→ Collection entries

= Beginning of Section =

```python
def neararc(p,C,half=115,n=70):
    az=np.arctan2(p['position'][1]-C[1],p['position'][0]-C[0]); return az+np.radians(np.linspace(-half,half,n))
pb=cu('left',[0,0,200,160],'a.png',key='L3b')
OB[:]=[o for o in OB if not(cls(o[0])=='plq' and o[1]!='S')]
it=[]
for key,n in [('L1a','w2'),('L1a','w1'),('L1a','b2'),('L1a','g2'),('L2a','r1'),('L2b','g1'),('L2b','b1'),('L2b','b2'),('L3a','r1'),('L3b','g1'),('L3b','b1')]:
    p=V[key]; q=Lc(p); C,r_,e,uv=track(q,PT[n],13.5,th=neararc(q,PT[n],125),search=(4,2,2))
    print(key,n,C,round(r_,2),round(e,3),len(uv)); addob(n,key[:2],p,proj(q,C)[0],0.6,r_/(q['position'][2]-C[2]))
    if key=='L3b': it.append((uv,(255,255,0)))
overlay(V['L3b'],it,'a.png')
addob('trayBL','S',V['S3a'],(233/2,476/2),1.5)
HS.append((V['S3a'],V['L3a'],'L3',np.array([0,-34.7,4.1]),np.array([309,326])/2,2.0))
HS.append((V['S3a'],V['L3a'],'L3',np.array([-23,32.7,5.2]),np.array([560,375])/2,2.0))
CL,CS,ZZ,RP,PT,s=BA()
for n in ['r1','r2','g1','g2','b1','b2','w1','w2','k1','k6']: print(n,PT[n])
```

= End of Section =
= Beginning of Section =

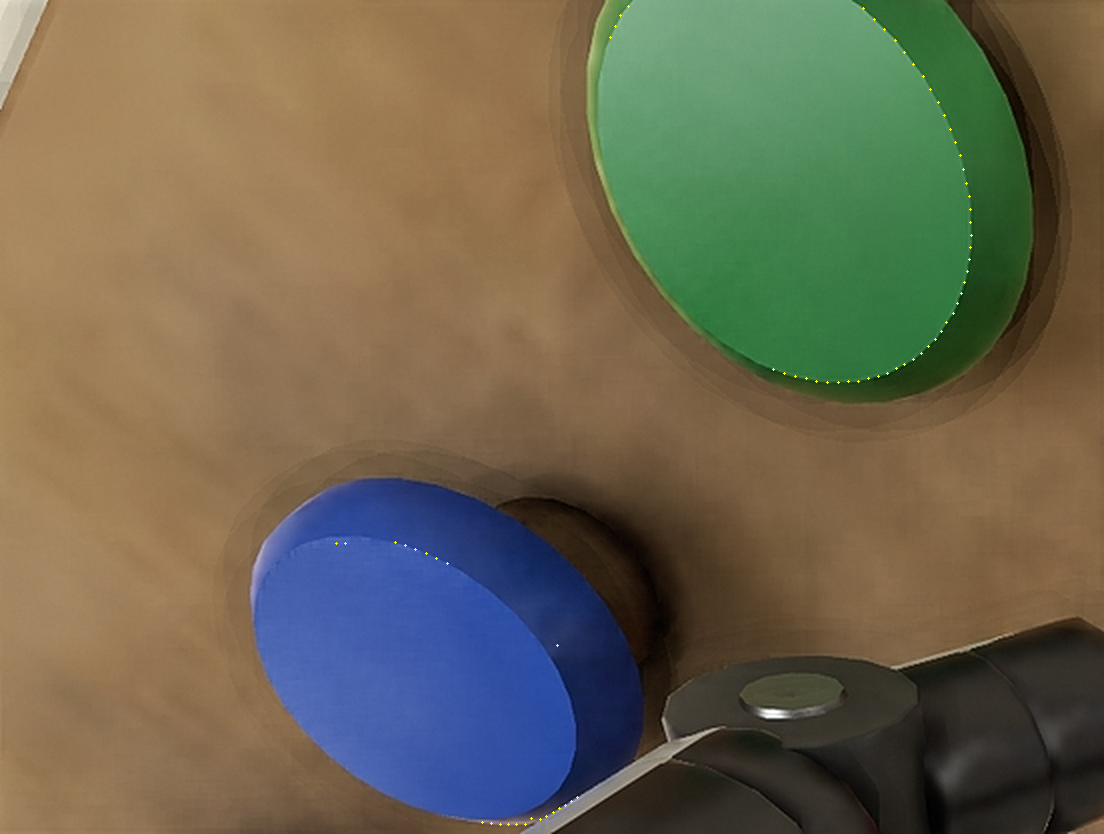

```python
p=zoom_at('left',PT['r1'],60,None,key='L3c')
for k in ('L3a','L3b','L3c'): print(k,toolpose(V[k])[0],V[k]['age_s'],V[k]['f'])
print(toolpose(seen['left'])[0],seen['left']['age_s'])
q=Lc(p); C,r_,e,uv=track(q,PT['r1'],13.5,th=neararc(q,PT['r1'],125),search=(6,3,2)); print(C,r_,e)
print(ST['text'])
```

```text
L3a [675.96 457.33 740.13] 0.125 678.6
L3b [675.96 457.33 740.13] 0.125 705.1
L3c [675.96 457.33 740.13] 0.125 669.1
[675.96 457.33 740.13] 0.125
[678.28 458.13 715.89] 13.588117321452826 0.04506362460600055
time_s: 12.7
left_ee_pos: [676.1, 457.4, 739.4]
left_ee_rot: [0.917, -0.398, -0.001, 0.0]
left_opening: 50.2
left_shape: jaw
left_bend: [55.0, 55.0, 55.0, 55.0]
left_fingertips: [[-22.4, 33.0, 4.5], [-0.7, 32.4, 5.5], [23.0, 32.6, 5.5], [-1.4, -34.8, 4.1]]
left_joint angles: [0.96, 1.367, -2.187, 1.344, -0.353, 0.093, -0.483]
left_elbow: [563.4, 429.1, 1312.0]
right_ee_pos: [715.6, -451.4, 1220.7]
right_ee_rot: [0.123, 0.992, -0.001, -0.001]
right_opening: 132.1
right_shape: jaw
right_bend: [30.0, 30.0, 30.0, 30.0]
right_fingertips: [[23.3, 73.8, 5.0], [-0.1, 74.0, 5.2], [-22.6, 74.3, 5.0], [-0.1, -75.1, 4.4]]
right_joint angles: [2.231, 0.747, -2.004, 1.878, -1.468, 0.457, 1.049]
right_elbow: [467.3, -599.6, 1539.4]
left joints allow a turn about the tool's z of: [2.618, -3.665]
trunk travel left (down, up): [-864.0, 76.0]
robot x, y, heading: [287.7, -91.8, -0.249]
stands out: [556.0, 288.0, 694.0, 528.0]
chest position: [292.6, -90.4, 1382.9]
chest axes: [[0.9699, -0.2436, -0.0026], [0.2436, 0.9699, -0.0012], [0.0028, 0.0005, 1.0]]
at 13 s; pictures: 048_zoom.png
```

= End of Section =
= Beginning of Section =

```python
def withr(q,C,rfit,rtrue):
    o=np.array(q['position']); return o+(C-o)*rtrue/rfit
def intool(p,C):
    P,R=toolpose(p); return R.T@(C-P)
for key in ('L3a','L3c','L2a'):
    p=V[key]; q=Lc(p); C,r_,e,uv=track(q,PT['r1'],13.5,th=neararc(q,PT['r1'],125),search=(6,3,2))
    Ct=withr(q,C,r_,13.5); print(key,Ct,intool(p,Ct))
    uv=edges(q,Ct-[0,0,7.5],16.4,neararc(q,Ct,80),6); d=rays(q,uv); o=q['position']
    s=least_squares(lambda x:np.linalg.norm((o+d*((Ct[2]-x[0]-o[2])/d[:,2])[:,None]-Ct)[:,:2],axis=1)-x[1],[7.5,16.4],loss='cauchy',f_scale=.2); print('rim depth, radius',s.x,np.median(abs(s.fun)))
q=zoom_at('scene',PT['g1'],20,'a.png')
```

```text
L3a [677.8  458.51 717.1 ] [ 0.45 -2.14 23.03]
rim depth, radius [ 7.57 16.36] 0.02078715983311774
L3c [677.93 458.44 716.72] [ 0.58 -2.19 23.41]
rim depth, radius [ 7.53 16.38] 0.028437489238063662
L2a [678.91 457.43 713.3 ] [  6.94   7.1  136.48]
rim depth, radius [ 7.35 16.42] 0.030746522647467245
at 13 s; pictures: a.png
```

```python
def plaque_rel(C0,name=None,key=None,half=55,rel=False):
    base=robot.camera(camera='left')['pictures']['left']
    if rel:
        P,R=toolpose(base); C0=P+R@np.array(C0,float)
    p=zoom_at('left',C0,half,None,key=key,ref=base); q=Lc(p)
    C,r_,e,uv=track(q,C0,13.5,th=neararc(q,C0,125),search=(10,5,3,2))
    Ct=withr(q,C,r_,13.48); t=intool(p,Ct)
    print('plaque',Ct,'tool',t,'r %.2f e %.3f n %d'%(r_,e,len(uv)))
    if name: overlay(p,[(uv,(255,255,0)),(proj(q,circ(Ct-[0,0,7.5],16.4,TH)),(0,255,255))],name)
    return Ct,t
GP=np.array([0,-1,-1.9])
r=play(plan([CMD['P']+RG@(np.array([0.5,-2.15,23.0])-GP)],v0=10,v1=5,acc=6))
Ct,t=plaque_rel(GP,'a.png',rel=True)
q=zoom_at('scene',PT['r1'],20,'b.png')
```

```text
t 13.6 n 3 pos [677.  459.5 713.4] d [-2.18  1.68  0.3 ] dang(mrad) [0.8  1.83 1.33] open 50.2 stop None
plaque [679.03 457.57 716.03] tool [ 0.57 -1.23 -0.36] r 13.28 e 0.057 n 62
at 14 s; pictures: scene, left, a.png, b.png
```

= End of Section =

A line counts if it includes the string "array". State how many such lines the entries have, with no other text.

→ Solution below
6